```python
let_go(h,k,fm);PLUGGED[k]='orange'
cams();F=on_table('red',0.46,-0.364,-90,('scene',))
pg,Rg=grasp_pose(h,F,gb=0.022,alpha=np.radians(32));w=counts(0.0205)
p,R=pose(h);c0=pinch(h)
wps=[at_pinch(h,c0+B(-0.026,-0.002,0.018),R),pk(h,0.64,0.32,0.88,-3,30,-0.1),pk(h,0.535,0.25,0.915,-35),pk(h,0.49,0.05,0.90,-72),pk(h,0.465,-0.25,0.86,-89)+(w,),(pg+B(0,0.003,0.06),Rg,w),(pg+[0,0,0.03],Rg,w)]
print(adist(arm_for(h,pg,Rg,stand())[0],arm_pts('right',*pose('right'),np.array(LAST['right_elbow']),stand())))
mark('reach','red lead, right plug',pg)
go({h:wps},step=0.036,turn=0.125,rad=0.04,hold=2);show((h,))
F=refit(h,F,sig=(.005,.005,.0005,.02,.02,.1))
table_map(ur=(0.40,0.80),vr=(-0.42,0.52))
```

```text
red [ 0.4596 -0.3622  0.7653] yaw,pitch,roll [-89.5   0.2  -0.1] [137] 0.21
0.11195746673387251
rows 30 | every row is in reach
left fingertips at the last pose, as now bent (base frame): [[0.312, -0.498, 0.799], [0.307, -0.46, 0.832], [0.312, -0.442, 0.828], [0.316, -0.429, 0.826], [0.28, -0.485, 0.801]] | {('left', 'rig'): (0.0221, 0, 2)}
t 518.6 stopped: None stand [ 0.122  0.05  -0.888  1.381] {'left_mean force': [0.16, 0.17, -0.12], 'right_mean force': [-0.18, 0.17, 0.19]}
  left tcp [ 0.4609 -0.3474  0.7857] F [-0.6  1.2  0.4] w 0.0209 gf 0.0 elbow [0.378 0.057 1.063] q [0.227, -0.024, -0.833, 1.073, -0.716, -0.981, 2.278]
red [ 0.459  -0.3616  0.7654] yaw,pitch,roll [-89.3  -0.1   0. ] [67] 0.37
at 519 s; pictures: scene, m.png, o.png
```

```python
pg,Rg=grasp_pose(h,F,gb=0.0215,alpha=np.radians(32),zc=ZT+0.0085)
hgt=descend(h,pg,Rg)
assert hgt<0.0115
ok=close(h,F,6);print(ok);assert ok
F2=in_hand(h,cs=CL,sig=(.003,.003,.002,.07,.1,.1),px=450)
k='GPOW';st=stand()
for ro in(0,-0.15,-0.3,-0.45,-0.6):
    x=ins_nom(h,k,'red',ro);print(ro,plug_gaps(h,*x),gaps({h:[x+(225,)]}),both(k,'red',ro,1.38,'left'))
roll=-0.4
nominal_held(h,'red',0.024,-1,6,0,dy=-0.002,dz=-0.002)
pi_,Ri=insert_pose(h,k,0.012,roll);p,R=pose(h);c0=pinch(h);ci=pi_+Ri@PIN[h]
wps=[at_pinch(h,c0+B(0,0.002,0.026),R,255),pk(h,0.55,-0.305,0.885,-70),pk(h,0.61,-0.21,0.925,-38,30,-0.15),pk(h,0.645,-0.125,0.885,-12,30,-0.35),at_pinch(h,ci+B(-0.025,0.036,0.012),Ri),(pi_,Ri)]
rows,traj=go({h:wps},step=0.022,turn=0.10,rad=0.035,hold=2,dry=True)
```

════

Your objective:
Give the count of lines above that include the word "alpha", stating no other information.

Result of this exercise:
2